Second and last part tomorrow.

From Italy, the habit of blonding hair travelled to France, bringing back the fashion of tinting hair, which had been stopped for a while.  At the beginning of the reign of Henri IV, it was still there.  Under Louis XIII, it continued.

Eyebrows were not only drawn with pencils, they were also tinted with the colours used for beards and hair.  Monsieur d’Humieres used it for his son, tinting his red hair, black.

The use of wigs finally relegated tinting to the apothecary’s shop, or the alchemist’s laboratory.  It isn’t really until the Second Empire that we see the fashion of tinting hair re-appear.

The colour is brassy blond, as they said at the Hotel Rambouillet.  Or, as Eugene Sue’s heroine has since said, the Cardoville colour came back into vogue.  People competed to see who could display the most beautiful red hair, or who could obtain the most golden tone.
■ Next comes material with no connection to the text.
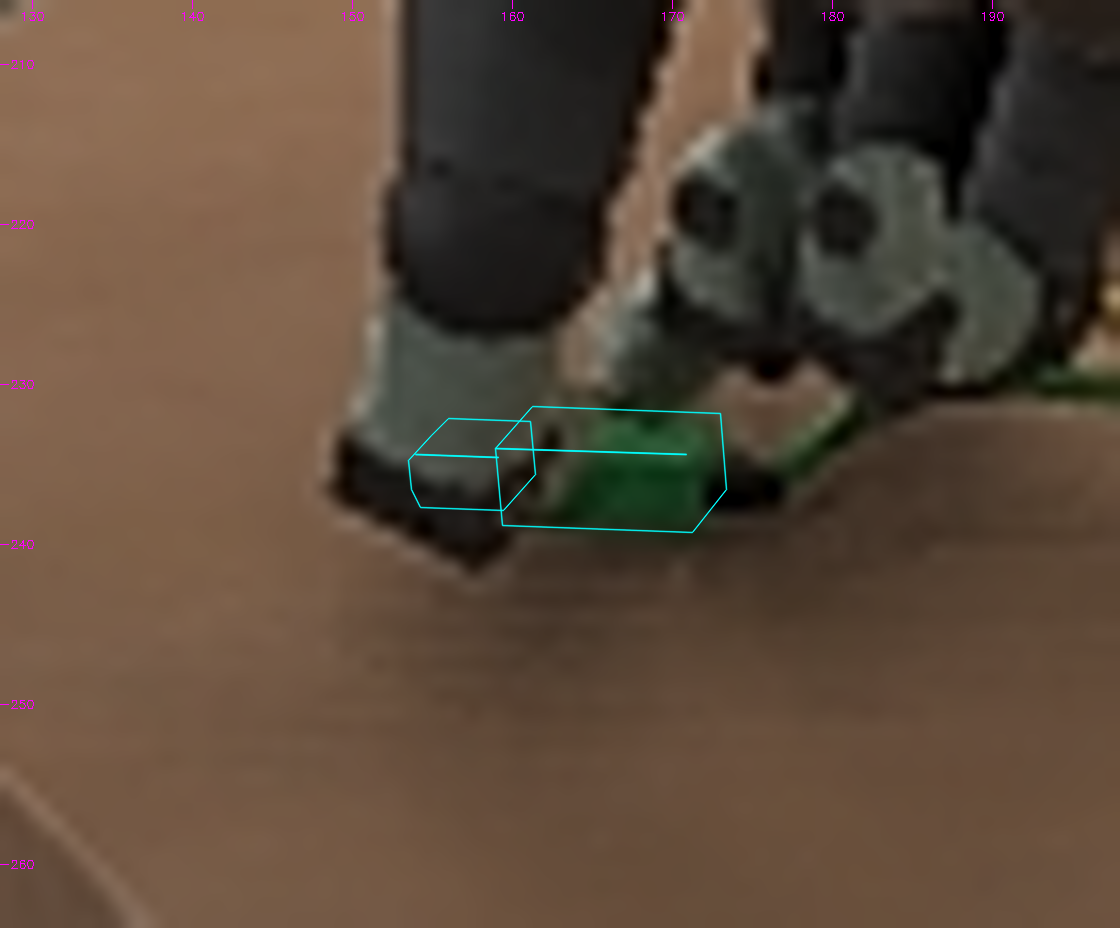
Two personalities, each famous in his or her way, were victims of this mania, which was not as inoffensive as generally thought.  The first is Mlle Mars, who tinted her hair in the hope of conserving her youth.  She succumbed, in one night, to a series of cerebral accidents, which had been set off by an application of dye.

The second victim – less proven – is supposedly the Duke de Mornay.  He apparently expired in the same way.  A victim of his desire to continue, in spite of his age, to be seen as the most accomplished cavalier, the most distinguished gentleman, the one who set the tone at court and in town.
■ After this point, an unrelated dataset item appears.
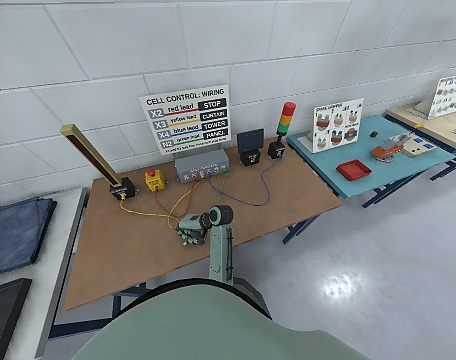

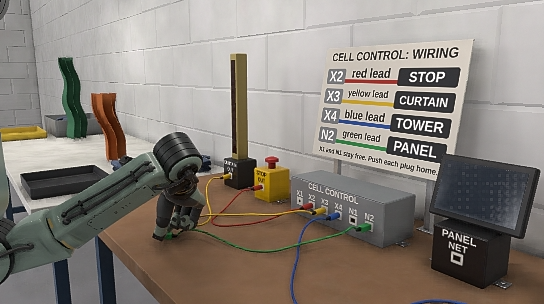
At the beginning of the XXth Century, the art of tinting made considerable progress.  Unfortunately, it must be recognized that it was to the detriment of hygiene and public health.

In one way or another, all of the liquids employed in France for tinting hair had a lead, copper or silver base.  To fix the colour, or to produce it, solutions of either alkaline sulphides or of tannin, of gallic acid or of pyrogallic acid were used.

The reaction is easy to understand.  If a lead comb, for example, was used, the metal finished by combining with the sulphur which was naturally exhaled from the scalp, either as sulphuric vapour, or mixed with the sebum.

This sulphur, in contact with the lead, produced lead sulphide, black.  The lead salts exercised two sorts of actions.  One local, the other general.  Locally, they dried out, wrinkled and aged the skin.  The general effects were those of saturnine intoxication.  Trembling, paralysis…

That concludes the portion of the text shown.